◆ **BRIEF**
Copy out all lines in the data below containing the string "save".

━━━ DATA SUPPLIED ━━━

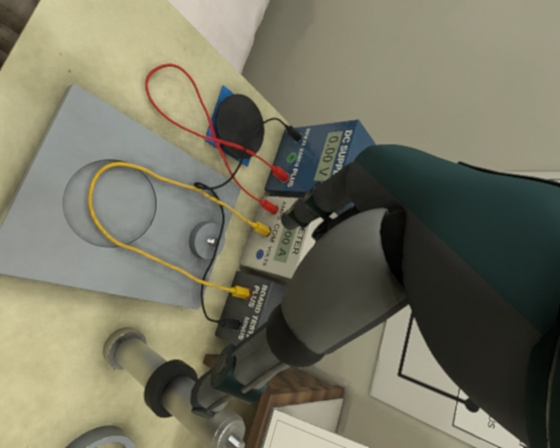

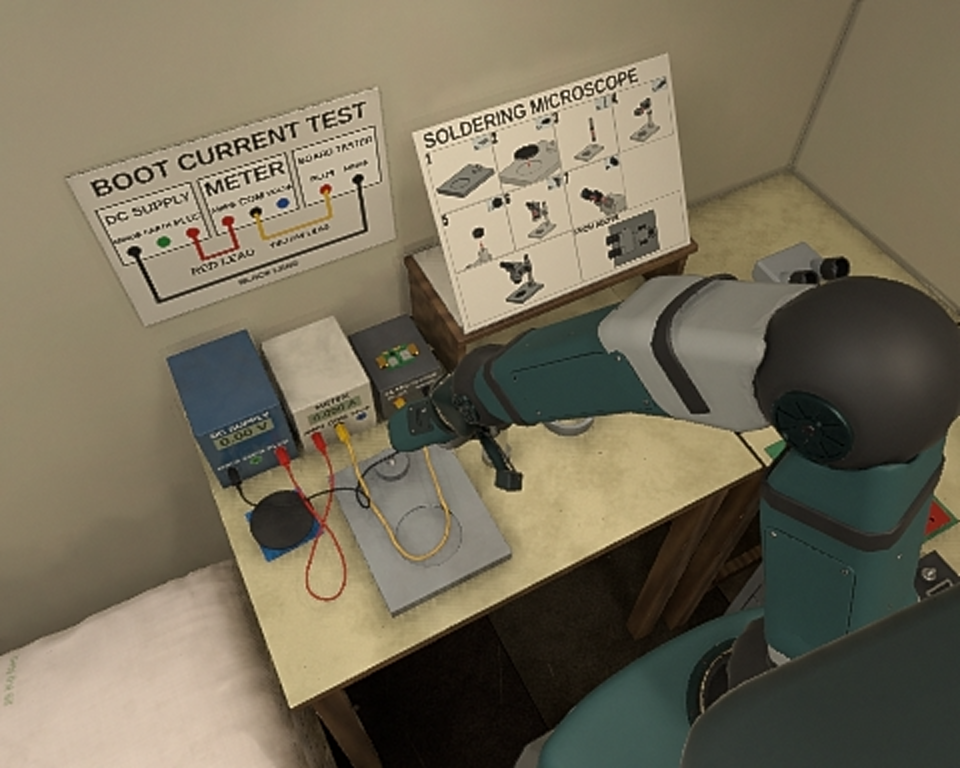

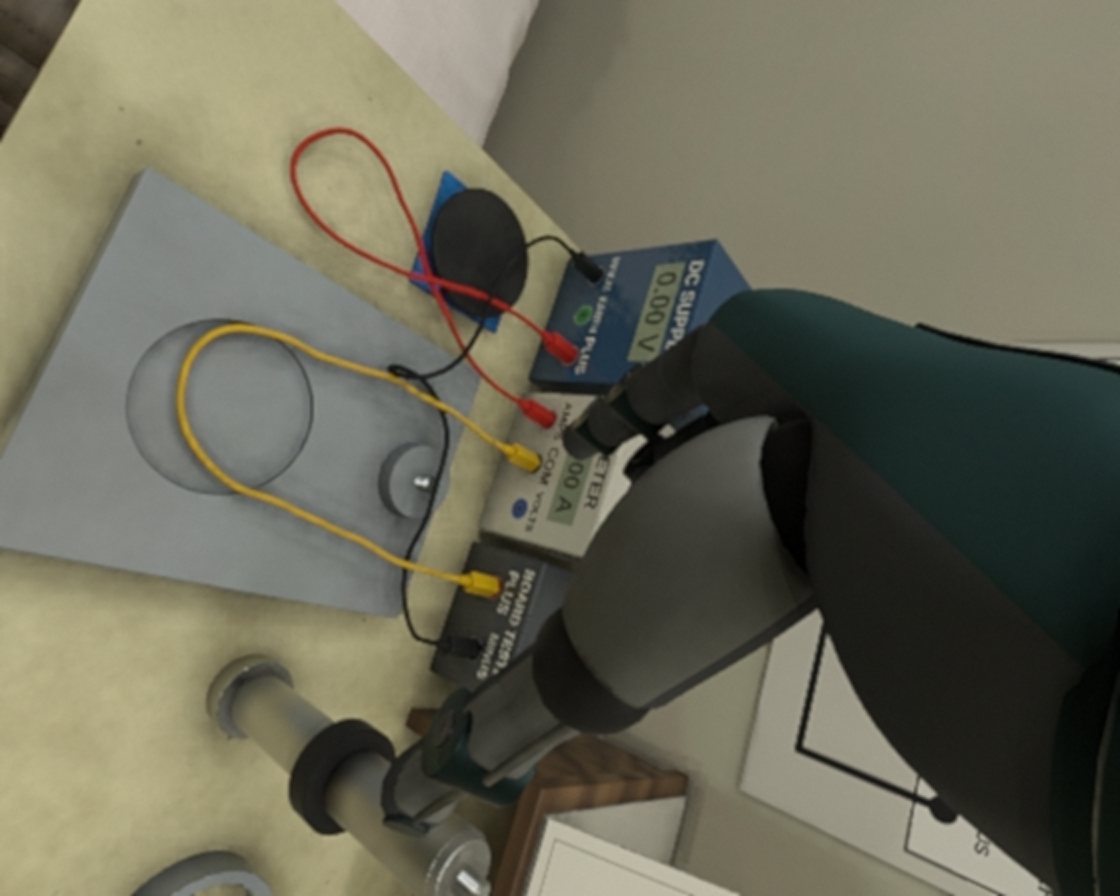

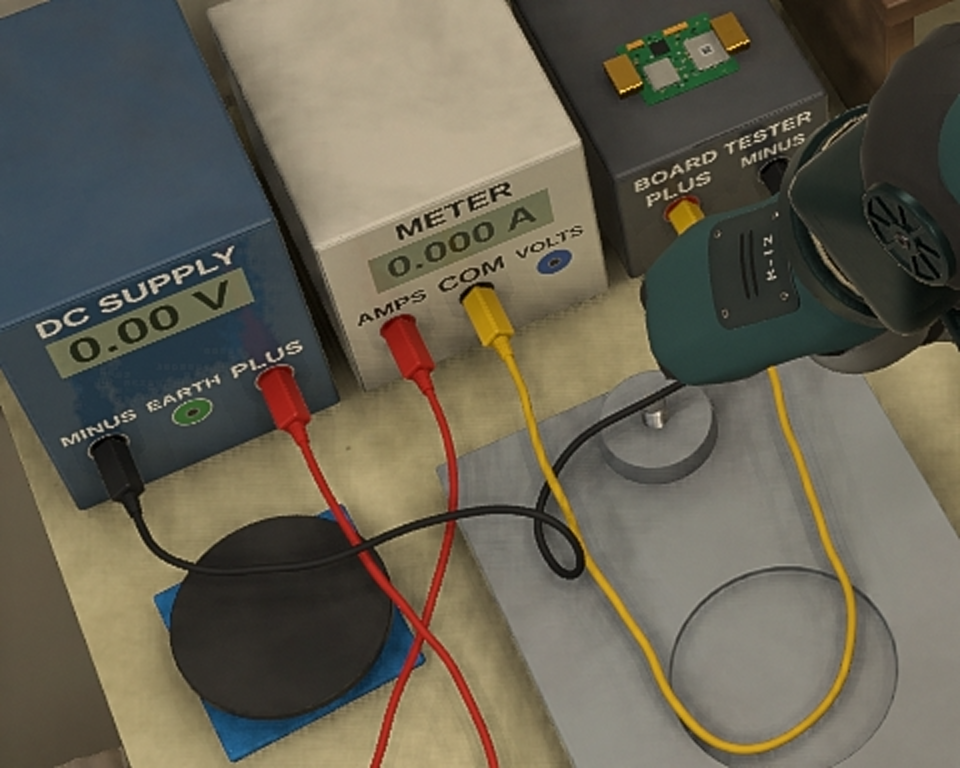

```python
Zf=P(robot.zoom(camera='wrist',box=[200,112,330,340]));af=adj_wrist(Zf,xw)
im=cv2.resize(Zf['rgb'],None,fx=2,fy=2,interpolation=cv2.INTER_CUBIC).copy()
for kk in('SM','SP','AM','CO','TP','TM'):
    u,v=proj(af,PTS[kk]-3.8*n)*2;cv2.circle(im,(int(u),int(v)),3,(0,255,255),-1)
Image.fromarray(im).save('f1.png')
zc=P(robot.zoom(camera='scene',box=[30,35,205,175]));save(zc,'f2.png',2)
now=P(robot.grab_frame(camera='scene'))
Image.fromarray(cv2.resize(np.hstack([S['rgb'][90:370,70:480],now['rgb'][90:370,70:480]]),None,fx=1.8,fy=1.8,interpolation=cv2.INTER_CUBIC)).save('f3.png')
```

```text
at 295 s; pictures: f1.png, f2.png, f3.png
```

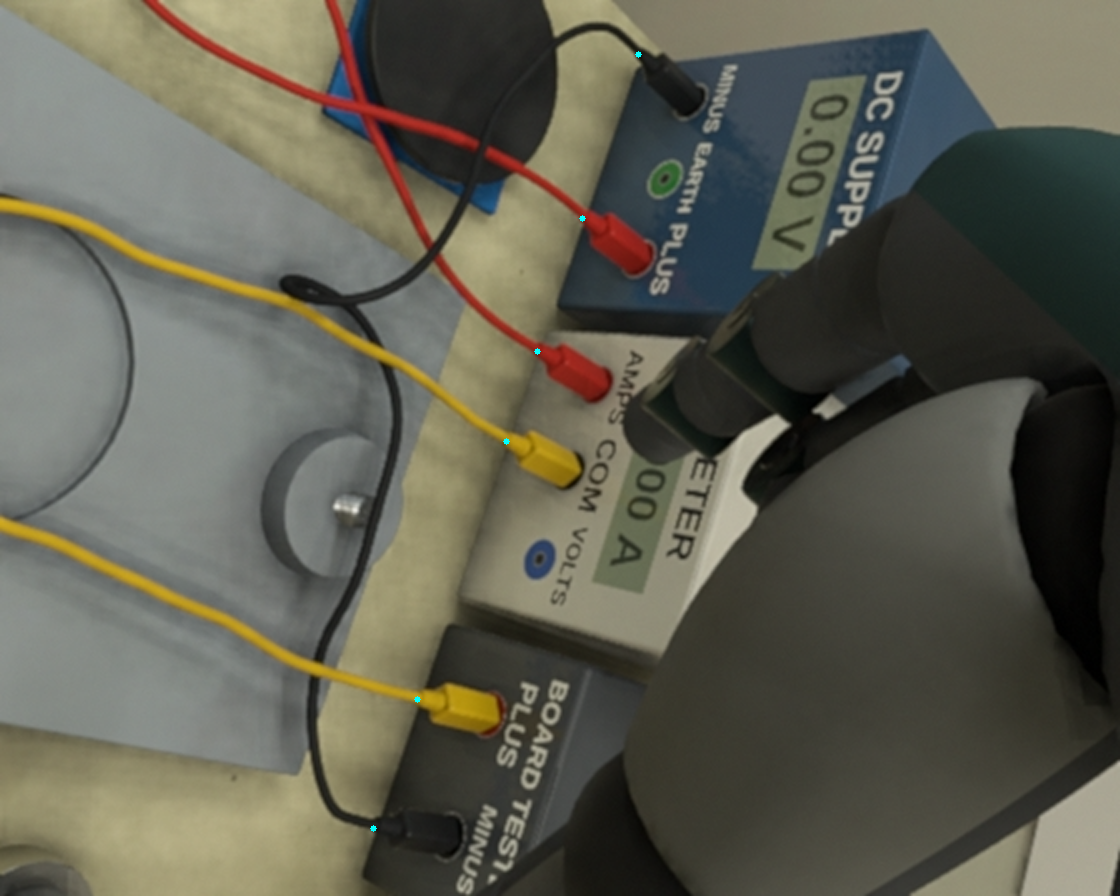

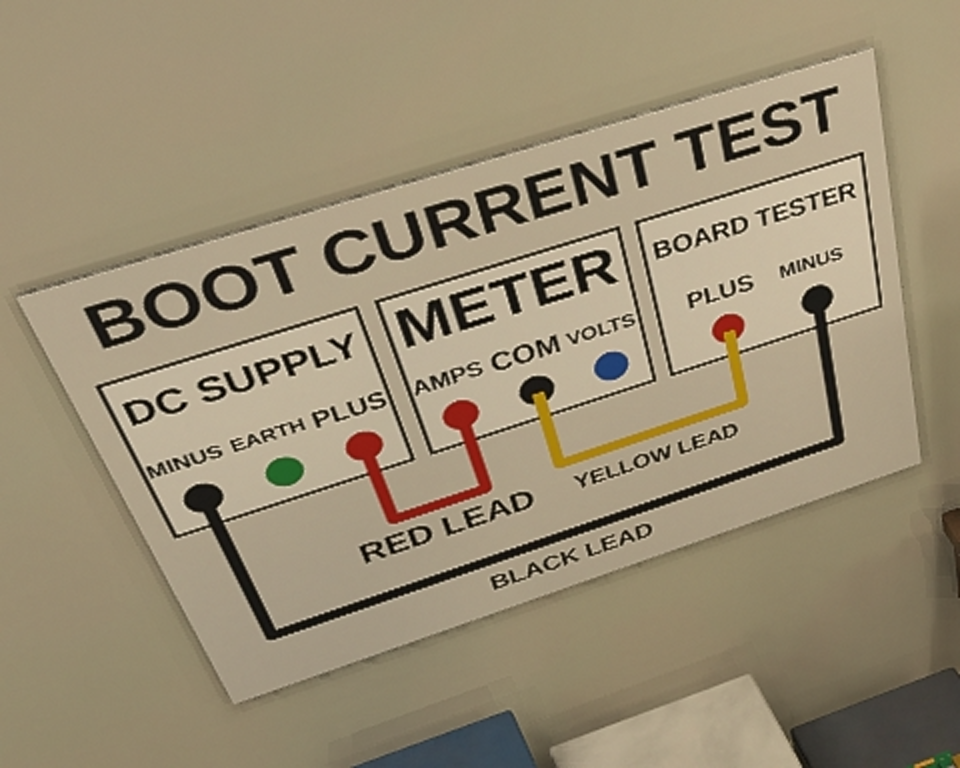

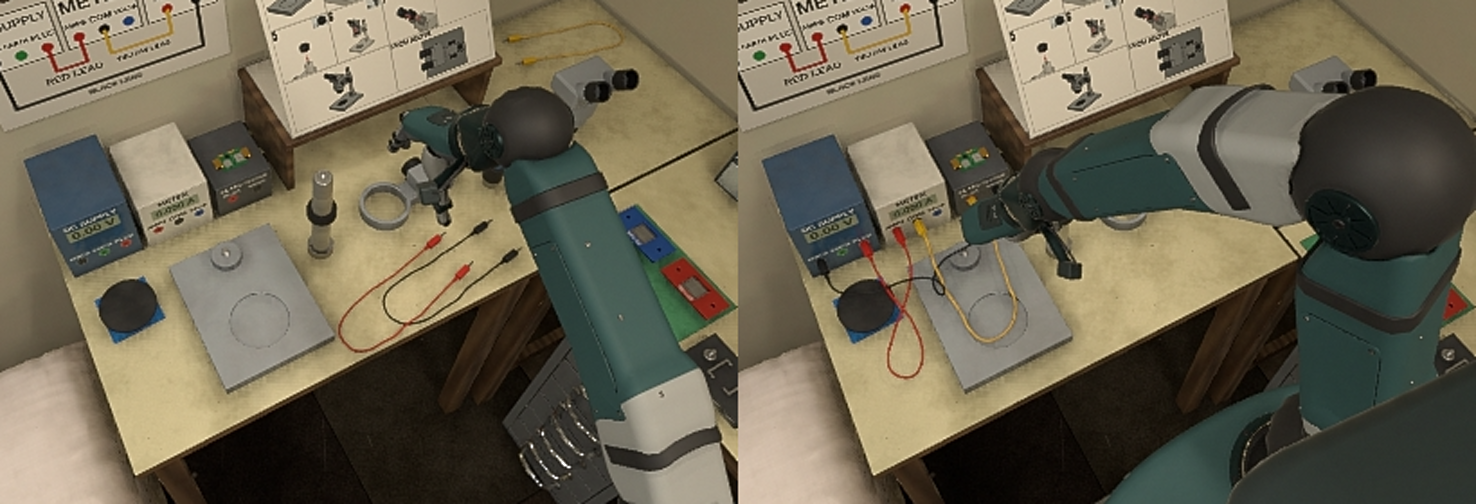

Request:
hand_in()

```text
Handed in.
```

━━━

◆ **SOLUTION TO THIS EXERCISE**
Image.fromarray(im).save('f1.png')
zc=P(robot.zoom(camera='scene',box=[30,35,205,175]));save(zc,'f2.png',2)
Image.fromarray(cv2.resize(np.hstack([S['rgb'][90:370,70:480],now['rgb'][90:370,70:480]]),None,fx=1.8,fy=1.8,interpolation=cv2.INTER_CUBIC)).save('f3.png')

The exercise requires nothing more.